Misanthropie 2

Manson ou la dystopie pop

Par Denis Dargent

Dans une pré­cé­dente chro­nique, j’ai évo­qué la typo­lo­gie des tueurs de masse, éta­blie en fonc­tion de leurs dif­fé­rents modes opé­ra­toires. Outre les mass mur­de­rers pro­pre­ment dits, j’identifiais les tueurs en série, les tueurs à la chaîne et les tueurs en milieux sco­laire, une sous-caté­go­rie encore ali­men­tée par l’actualité récente (lycée de San­ta Fe, Texas, 10 morts).

Mais une autre espèce a été révé­lée au grand public à la fin des années 60, qu’on nom­me­ra, faute de mieux, tueur par sug­ges­tion. Le sin­gu­lier s’impose ici, puisque cette caté­go­rie ne semble incar­née que par un seul homme : Charles Man­son, né Charles Milles Man­son le 12 novembre 1934 à Cin­cin­na­ti, Ohio.

Man­son est un mani­pu­la­teur né. Ses rela­tions sociales avec autrui (famille, « amis », puis plus tard dis­ciples au sein de la Man­son Fami­ly) ont tou­jours été fon­dées sur un prin­cipe de réci­pro­ci­té uni­voque. L’intérêt per­son­nel étant le seul motif véri­table de ses rap­ports avec les autres. Une atti­tude qu’on décèle dès l’enfance de Char­lie et qui se for­ge­ra dans sa très longue période d’enfermement, en mai­son de cor­rec­tion ou en pri­son, qui occupe déjà près des deux-tiers de son exis­tence alors qu’il n’a que 30 ans…

Témoin des pro­fondes ten­sions de la socié­té amé­ri­caine à par­tir des années 66 – 67, Man­son s’est pro­pa­gé tel un can­cer au cœur même des uto­pies de l’époque, per­son­ni­fiées par les hip­pies et leurs pro­messes d’un âge nou­veau de paix, d’amour libre et d’usage immo­dé­ré de sub­stances hallucinogènes.

À Los Angeles, notre escroc réus­sit même à inté­grer le cercle res­treint des cadors de la pop music. Long­temps en effet Man­son se rêva rock star, mais ses com­po­si­tions médiocres ne sédui­sirent fina­le­ment aucun pro­duc­teur. Il connut plus de suc­cès, en revanche, dans son rôle de gou­rou, atti­rant à lui des jeunes filles fugueuses et des gar­çons en déshé­rence sociale, qu’il finit par conver­tir à son cha­ra­bia mys­tique issu prin­ci­pa­le­ment de la Bible et des chan­sons des Beatles. Le groupe anglais en plein apo­gée devint car­ré­ment l’obsession de ce per­son­nage à qui tout sem­blait per­mis, y com­pris de se prendre pour Jésus Christ !

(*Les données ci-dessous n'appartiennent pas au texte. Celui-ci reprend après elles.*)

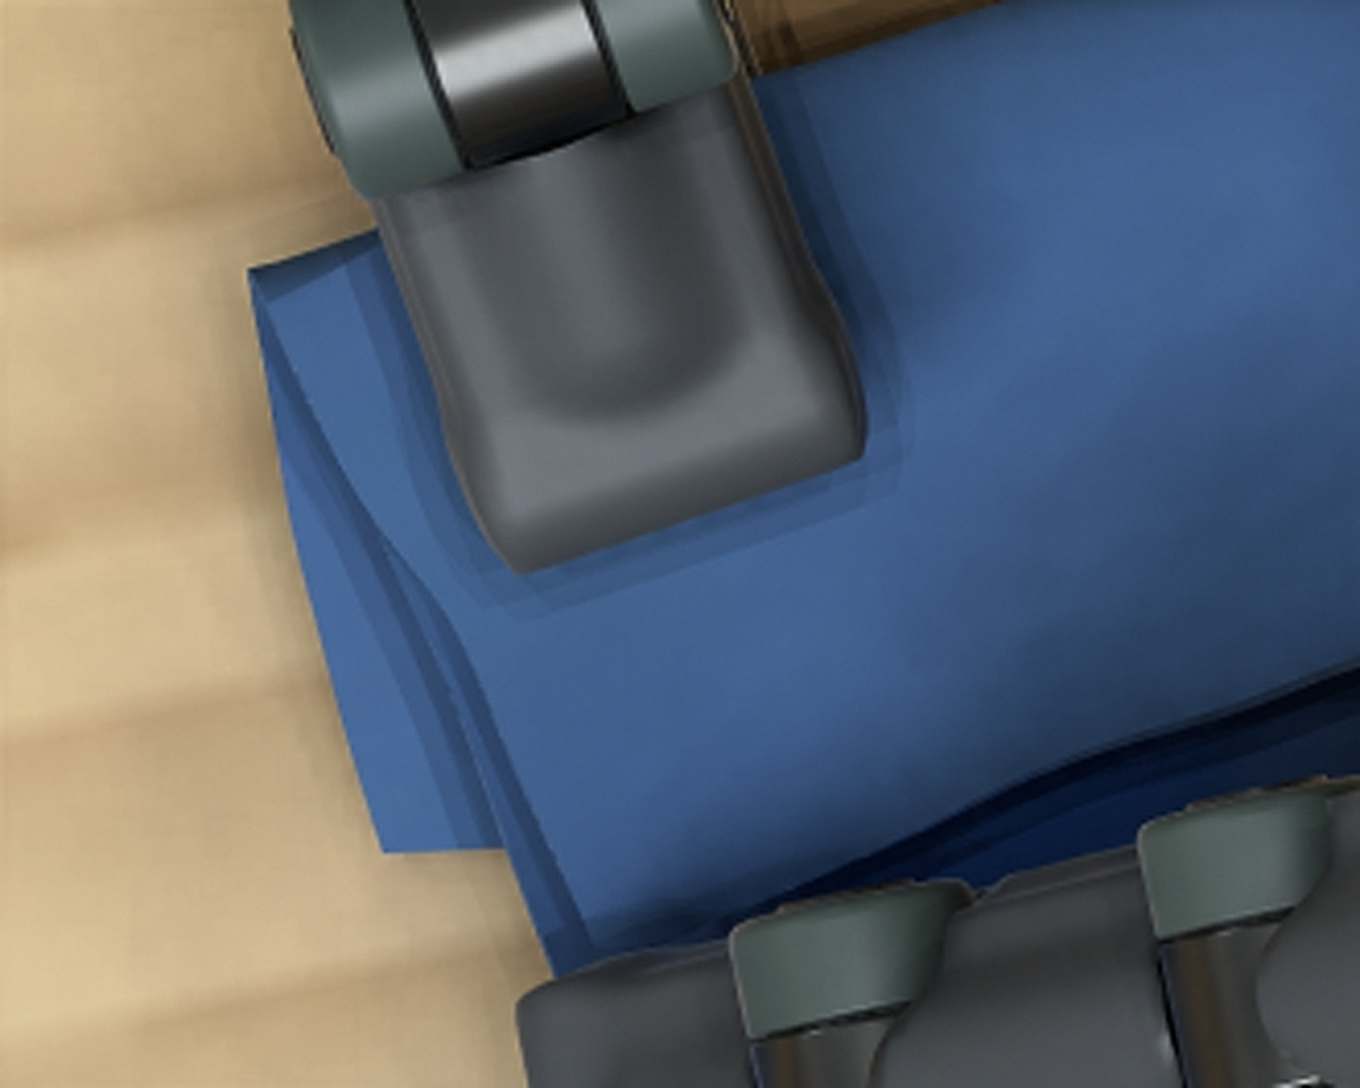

C’est donc Man­son qui, dans la nuit du 8 au 9 août 1969, sug­gé­ra les crimes per­pé­trés par trois de ses « élèves » dans la vil­la de Cie­lo Drive sur les hau­teurs de Los Angeles. Quatre per­sonnes (plus une, abat­tue à l’extérieur de la pro­prié­té) y furent lit­té­ra­le­ment mas­sa­crées. Par­mi elles, la jeune actrice Sha­ron Tate, épouse du réa­li­sa­teur Roman Polans­ki, alors enceinte de huit mois. Dans la fou­lée, le 9 au soir, un couple (Leno et Rose­ma­ry LaBian­ca) fut vio­lem­ment exé­cu­té dans sa rési­dence de Waver­ly Drive, quar­tier de Los Feliz, par les membres du même com­man­do « familial. »

La ver­sion la plus cré­dible à ce jour pour expli­quer ce rituel assas­sin serait liée à la pro­phé­tie de Charles Man­son quant à l’imminence d’une guerre raciale entre blancs et noirs, iden­ti­fiée au Hel­ter Skel­ter des Beatles, un mor­ceau qu’on retrouve sur leur album épo­nyme de 68 (le « double blanc »). Selon Man­son, la res­pon­sa­bi­li­té des crimes com­mis devait être in fine impu­tée aux acti­vistes noirs, pré­ci­pi­tant ain­si une guerre néces­saire, selon lui. Cachée dans une cité sous la Terre, la Fami­ly repren­drait alors pos­ses­sion du monde à l’issue du conflit dévas­ta­teur. Pré­ci­sons que le texte d’Hel­ter Skel­ter n’avait évi­dem­ment aucun rap­port avec les délires d’interprétation de Man­son. Une bande d’allumé·es fer­més à tout esprit cri­tique y a pour­tant cru…

Même s’il n’a jamais par­ti­ci­pé aux meurtres dont il fut le com­man­di­taire spi­ri­tuel, Man­son fut tou­te­fois condam­né à la peine capi­tale en mars 1971. La peine fut com­muée en pri­son à vie. Le tueur par sug­ges­tion est mort le 19 novembre 2017 dans une pri­son californienne.

Man­son demeu­re­ra à jamais comme une balafre sur le visage de la culture pop.